An Ultra High-Density Virtual Array with Nonlinear Processing of Multimodal Neural Recordings

具有多模态神经记录非线性处理的超高密度虚拟阵列

• 批准号: 9766300
• 负责人: Duygu Kuzum
• 金额: $ 22.89万
• 依托单位: UNIVERSITY OF CALIFORNIA, SAN DIEGO
• 依托单位国家: 美国
• 财政年份: 2018
• 资助国家: 美国
• 起止时间: 2018-09-01 至 2020-08-31
• 项目状态: 已结题
• 来源: https://reporter.nih.gov/project-details/9766300
• 关键词: 3-Dimensional; Affect; Algorithms; Area; Behavior; Brain; Calcium; Calcium Signaling; Caliber; Cells; Chemicals; Collaborations; Data; Data Collection; Data Set; Deposition; Development; Dimensions; Disease; Dystonia; Electrical Engineering; Electrocorticogram; Electrodes; Electrophysiology (science); Epilepsy; Exploratory/Developmental Grant; Functional disorder; Geometry; Goals; Image; Individual; Lead; Learning; Measurement; Mental Depression; Methods; Modality; Modeling; Multimodal Imaging; Nervous system structure; Neurons; Neurosciences; Noise; Optics; Outcome; Parkinson Disease; Population; Research; Resolution; Scanning; Schizophrenia; Signal Transduction; Surface; Synaptic Potentials; System; Techniques; Technology; Testing; base; computer framework; computerized data processing; density; design; electric impedance; experience; experimental study; graphene; high resolution imaging; holistic approach; in vivo; innovation; multimodal data; multimodality; nanoparticle; nervous system disorder; network dysfunction; neural circuit; novel strategies; operation; optical imaging; optogenetics; relating to nervous system; sensor; signal processing; spatial integration; temporal measurement; two-photon; virtual

An Ultra High-Density Virtual Array with Nonlinear Processing of Multimodal Neural Recordings A major goal of neuroscience is to record the activity of all neurons in an area of an intact brain and understand the relationship between neural activity and behavior.
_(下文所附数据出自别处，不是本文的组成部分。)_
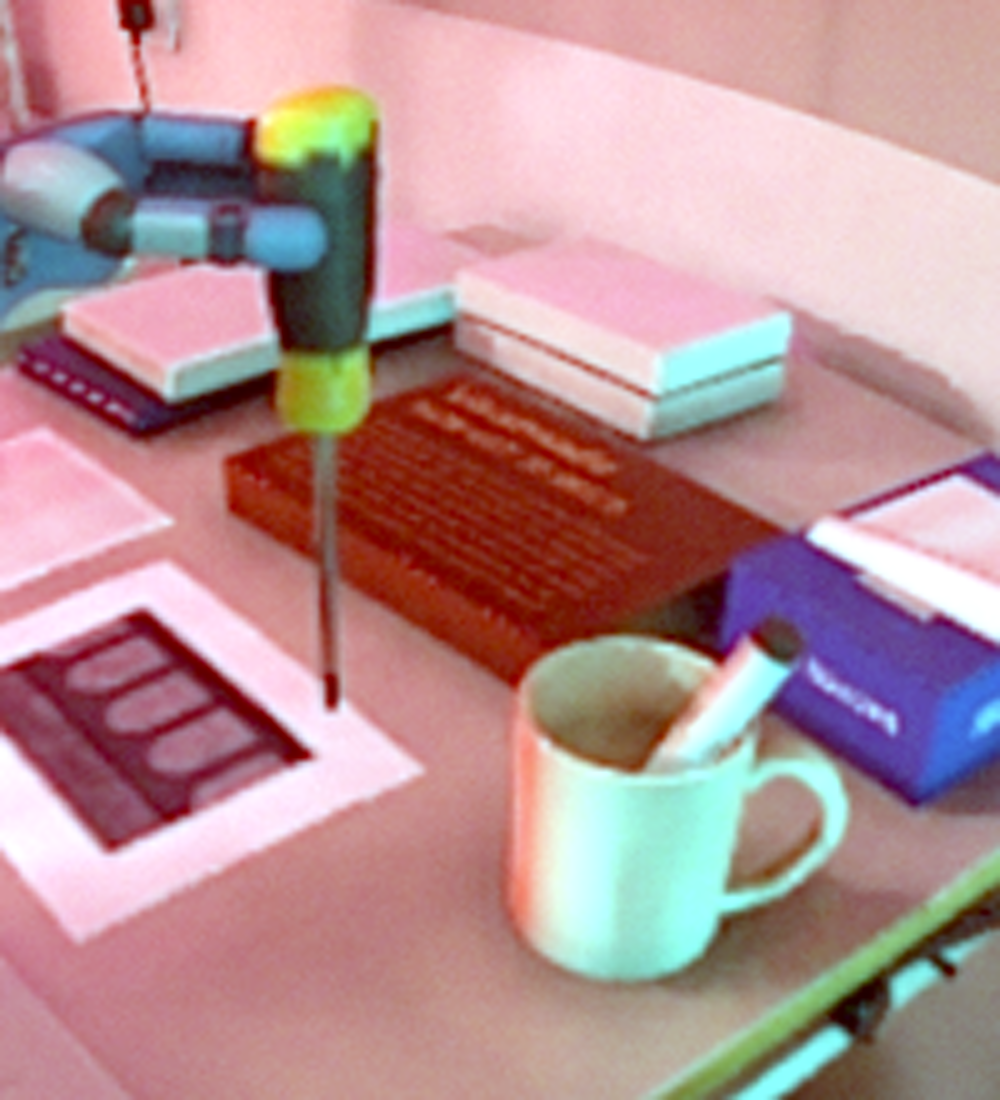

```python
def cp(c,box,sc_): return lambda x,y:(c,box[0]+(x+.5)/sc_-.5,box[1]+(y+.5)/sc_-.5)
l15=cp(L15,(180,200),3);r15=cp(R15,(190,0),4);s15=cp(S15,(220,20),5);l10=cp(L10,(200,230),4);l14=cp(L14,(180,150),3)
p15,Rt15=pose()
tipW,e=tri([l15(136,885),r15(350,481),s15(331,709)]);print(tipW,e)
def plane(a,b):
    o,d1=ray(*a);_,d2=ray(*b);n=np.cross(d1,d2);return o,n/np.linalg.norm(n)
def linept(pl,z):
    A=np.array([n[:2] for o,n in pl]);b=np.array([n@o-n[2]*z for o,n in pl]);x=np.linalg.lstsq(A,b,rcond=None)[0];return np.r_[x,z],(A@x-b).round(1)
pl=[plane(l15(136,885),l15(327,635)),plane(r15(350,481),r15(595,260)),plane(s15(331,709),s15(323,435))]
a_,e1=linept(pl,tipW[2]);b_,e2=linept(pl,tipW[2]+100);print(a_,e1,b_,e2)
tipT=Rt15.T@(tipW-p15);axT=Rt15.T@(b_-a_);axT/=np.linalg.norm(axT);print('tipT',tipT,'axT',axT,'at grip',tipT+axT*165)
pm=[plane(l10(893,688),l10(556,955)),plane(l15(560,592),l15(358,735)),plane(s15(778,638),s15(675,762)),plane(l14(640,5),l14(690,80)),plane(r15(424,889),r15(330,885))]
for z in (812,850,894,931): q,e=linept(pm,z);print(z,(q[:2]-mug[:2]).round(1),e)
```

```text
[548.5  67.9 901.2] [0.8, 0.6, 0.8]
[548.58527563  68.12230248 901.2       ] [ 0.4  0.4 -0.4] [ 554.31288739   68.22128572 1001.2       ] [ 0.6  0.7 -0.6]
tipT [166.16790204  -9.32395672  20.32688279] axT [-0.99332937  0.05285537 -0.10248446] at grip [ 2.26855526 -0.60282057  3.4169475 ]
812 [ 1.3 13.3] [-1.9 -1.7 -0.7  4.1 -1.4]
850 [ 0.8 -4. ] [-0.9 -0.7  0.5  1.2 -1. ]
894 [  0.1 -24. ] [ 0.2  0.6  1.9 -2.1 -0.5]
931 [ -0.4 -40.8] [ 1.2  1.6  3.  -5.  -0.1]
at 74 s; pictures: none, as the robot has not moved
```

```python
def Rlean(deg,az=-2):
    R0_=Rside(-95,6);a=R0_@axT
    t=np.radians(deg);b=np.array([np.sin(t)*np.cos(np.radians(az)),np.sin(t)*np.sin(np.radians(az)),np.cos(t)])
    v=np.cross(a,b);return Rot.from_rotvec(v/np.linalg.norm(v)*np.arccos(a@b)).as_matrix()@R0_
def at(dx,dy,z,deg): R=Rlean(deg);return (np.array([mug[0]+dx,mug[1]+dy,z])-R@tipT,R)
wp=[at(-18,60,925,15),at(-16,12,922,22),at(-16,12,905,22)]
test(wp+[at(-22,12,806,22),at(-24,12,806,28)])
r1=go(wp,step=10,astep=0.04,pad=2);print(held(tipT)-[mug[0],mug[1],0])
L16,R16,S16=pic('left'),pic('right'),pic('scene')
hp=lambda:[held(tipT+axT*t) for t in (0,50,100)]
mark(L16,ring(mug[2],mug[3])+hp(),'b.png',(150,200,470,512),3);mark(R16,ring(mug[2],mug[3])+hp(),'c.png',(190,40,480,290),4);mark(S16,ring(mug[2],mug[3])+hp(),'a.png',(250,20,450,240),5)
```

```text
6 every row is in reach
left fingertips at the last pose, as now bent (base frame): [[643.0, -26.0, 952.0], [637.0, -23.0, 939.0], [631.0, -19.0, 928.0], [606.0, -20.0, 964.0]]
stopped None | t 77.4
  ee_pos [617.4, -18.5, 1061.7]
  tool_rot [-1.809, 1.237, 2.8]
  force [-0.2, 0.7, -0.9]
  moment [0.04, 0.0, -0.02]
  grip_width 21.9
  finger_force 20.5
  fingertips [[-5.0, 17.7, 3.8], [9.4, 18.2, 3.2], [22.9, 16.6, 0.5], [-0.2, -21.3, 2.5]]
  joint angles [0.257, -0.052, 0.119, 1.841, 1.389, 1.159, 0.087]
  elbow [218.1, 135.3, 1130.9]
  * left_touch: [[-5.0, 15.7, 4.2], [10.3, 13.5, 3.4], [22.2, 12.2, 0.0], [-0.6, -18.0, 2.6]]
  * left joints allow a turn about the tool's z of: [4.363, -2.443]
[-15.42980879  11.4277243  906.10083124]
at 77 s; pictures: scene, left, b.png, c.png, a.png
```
However, with current technologies, it is not feasible to have a direct and simultaneous access to every neuron in a three-dimensional brain area. Here we propose a novel approach, combining an innovative signal processing method with optical and electrical recording technologies to `virtually' record from all neurons in a three dimensional volume. If successful, this approach will allow us to substantially increase the number of recorded neurons without the need for direct optical or electrical access to each neuron. The proposed Virtual Array technology has the potential to dramatically increase the number of simultaneously recorded neurons in an intact brain relatively non- invasively. The common approaches include high-density electrophysiological probes, which are highly invasive and also limited in the density of recording, and fast-scanning optical techniques that have limited temporal resolution. As an alternative approach, we propose to develop a framework to computationally increase the number of recorded neurons out of recording data from simultaneous electrophysiology and imaging. The computational framework will be developed from a dataset in which micro- electrocorticogram (µECoG) are recorded simultaneously while the activities of the underlying neurons is recorded with two-photon calcium imaging at multiple cortical depths. We will virtually reconstruct this single-cell activity by solving appropriate optimization problem involving forward models for µECoG recordings and calcium signals. This optimization problem will be solved using alternating convex algorithms.

超高密度虚拟阵列，具有多模式的非线性处理 神经记录 神经科学的主要目标是记录所有神经的活动 完整的大脑并了解神经活动与行为之间的关系。 但是，使用当前的技术，直接且简单的 进入三维脑区域中的每个神经元。在这里，我们提出了一本小说 方法，将创新的信号处理方法与光学和电气相结合 在三维中，记录所有神经元的“虚拟”记录 体积。如果成功，这种方法将使我们大大增加 记录的神经元无需直接光学或电气进入每个神经元。 提出的虚拟阵列技术有可能大幅度增加 完整大脑中简单记录的神经元的数量相对非 - 侵入性。常见方法包括高密度电生理问题， 这是高度侵入性的，并且在记录的密度和快速扫描中也有限 临时分辨率有限的光学技术。作为另一种方法，我们 提出开发一个框架以增加记录的数量的框架 从同时电生理学和成像中记录数据中的神经元。这 计算框架将从微观的数据集开发 简单地记录了电化图（µECOG），而 在多个皮质上使用两光子钙成像记录基础神经元 深度。我们将通过解决适当的 优化问题涉及µEcog记录和钙的正向模型 信号。该优化问题将使用替代凸算法解决。